One other thing to note is that it’s not really possible to correctly share a lock between multiple tasks that are running in parallel. For example:

@delayed
def get_session():
    session_lock.acquire(timeout="1min")
    try:
        return open_session()
    except Exception:
        session_lock.release()

@delayed
def process_foo(session):
    # assume we already have the lock
    try:
        return foo(session)
    except Exception:
        # but if something goes wrong, we need to release it
        session_lock.release()

@delayed
def process_bar(session):
    # assume we already have the lock
    try:
        return bar(session)
    except Exception:
        # but if something goes wrong, we need to release it
        session_lock.release()

@delayed
def finish(foo_result, bar_result):
    try:
        close_session()
    finally:
        # we're done with the session!
        session_lock.release()
    return process(foo_result, bar_result)

s = get_session()
f, b = process_foo(s), process_bar(s)
result = finish(f, b).compute()

The first task would acquire the lock, but all the tasks need logic to release the lock if they error.
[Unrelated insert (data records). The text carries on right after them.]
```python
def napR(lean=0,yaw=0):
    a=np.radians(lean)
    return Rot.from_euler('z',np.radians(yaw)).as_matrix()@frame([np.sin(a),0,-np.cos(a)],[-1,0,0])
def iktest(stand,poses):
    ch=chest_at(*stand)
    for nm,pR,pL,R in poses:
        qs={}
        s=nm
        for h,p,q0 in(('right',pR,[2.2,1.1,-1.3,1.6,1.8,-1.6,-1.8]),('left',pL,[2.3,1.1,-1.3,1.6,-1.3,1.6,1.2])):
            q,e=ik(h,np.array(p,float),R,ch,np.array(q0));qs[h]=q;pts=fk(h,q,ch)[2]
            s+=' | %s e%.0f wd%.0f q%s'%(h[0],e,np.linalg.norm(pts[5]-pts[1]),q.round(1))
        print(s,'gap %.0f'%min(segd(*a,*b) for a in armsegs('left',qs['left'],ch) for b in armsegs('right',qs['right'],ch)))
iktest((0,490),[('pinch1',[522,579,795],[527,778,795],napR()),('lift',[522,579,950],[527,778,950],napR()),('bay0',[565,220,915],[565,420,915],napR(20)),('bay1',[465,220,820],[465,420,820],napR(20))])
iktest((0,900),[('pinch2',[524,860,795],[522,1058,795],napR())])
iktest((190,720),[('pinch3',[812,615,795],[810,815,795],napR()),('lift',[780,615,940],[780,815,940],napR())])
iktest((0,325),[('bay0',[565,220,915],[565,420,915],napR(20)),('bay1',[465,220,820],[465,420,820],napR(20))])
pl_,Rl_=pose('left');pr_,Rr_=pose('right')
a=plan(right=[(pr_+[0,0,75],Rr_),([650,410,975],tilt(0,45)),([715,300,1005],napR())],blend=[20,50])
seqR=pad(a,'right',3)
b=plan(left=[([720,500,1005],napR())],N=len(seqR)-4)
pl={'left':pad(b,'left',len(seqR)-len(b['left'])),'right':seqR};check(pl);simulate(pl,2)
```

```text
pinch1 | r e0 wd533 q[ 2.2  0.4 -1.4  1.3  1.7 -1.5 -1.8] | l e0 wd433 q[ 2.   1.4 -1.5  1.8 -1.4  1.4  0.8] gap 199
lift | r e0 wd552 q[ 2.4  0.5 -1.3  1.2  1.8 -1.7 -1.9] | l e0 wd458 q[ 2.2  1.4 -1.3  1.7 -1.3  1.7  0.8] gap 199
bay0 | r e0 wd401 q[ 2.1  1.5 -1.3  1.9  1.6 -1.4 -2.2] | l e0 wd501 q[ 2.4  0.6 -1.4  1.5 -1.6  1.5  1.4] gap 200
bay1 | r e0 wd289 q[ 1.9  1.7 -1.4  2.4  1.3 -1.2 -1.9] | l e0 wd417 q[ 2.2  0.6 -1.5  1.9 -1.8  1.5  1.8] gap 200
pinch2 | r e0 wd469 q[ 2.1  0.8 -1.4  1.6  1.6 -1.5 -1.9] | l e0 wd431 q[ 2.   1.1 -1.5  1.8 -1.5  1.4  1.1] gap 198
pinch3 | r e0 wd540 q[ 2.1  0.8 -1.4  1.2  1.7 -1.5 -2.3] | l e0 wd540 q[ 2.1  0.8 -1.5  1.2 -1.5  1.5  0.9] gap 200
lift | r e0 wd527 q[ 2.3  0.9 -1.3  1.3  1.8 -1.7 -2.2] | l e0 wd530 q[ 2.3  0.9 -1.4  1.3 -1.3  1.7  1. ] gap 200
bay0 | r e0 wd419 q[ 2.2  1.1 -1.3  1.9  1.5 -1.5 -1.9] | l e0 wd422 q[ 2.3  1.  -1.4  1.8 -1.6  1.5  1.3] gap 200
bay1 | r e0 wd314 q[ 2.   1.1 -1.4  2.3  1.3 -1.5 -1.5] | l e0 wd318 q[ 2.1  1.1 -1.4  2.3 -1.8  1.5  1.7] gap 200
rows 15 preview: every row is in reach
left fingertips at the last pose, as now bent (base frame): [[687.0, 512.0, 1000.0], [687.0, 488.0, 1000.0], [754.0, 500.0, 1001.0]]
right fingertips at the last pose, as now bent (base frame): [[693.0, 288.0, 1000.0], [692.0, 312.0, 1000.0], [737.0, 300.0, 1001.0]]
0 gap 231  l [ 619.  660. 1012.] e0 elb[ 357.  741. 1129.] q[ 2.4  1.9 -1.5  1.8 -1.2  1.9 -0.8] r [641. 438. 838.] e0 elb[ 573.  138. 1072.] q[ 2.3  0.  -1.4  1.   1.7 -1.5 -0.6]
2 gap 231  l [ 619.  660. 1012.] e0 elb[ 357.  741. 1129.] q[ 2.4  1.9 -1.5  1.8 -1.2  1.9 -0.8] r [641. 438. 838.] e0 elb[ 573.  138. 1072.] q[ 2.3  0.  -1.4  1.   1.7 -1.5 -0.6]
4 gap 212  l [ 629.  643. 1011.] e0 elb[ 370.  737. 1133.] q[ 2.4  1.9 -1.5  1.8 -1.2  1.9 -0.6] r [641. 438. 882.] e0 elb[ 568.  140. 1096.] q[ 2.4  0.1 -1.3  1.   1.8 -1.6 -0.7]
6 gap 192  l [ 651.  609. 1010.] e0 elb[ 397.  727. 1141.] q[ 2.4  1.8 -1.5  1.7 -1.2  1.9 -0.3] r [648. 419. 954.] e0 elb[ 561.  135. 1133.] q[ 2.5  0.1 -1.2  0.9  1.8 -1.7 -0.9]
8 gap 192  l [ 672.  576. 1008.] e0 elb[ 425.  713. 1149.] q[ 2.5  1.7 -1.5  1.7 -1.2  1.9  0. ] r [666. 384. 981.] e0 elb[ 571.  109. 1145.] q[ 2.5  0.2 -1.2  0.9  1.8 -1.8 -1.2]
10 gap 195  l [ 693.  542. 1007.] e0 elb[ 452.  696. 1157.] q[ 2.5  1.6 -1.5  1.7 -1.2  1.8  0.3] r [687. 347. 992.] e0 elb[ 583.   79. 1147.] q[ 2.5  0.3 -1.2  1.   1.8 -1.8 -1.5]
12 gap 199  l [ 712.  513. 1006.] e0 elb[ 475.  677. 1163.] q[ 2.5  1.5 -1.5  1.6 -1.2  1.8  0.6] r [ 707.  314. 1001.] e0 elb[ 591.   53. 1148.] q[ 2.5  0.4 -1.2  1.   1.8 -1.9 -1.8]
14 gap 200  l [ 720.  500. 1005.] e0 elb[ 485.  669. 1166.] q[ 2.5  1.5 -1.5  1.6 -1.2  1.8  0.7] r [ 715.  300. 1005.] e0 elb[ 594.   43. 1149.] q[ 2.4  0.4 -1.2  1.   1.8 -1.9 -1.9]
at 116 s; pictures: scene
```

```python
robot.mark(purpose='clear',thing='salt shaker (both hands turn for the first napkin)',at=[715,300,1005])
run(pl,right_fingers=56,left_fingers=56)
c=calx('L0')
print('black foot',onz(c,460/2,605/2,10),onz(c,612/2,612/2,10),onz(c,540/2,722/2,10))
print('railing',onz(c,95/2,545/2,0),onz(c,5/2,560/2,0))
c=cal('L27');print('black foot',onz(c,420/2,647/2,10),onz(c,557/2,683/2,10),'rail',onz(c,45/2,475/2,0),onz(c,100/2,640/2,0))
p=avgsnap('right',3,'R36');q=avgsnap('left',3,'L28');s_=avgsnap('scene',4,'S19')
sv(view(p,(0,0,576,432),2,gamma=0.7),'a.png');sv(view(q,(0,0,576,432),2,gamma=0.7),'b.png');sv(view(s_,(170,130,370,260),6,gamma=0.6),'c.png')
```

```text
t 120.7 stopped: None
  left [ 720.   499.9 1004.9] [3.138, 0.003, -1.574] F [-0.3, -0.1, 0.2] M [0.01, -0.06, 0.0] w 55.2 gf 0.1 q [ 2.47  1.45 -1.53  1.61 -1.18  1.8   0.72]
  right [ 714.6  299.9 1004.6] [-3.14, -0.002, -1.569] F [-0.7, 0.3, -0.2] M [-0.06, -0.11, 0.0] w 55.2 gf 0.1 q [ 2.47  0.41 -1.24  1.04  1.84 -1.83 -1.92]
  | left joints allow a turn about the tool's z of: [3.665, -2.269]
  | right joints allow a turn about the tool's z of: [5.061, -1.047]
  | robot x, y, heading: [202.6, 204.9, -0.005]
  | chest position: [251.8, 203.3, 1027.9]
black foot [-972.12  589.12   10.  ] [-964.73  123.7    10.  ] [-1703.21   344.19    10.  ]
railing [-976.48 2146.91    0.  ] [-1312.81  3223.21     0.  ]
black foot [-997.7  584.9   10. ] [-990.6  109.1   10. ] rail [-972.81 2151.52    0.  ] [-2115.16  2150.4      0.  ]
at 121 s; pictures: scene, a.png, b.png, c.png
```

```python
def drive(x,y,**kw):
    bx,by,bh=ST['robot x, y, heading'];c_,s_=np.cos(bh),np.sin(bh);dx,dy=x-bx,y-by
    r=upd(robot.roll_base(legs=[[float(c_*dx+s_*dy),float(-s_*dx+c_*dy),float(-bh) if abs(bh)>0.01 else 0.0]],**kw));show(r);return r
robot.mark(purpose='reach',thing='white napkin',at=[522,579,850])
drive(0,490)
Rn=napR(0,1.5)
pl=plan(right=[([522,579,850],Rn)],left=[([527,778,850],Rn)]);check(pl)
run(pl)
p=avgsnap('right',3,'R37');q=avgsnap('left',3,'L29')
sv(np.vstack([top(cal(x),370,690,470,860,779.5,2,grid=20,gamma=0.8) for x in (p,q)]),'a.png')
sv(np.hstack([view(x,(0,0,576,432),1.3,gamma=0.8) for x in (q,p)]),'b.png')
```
However, what if foo errors, but bar doesn’t? Then, since the lock was released, a get_session might be able to run again while bar is still using the session. There would need to be some way for process_foo to communicate with process_bar and say “hey I failed, so you should stop what you’re doing, and when we’re both done, then we’ll release session_lock together”. It might be possible to construct something like this with Events or Pub/Sub, but quite complex, and I’m not sure it would work.

Of course, if you don’t have anything like process_foo and process_bar that need to run in parallel, then this pattern will still work (minus the general caveats about Locks deadlocking).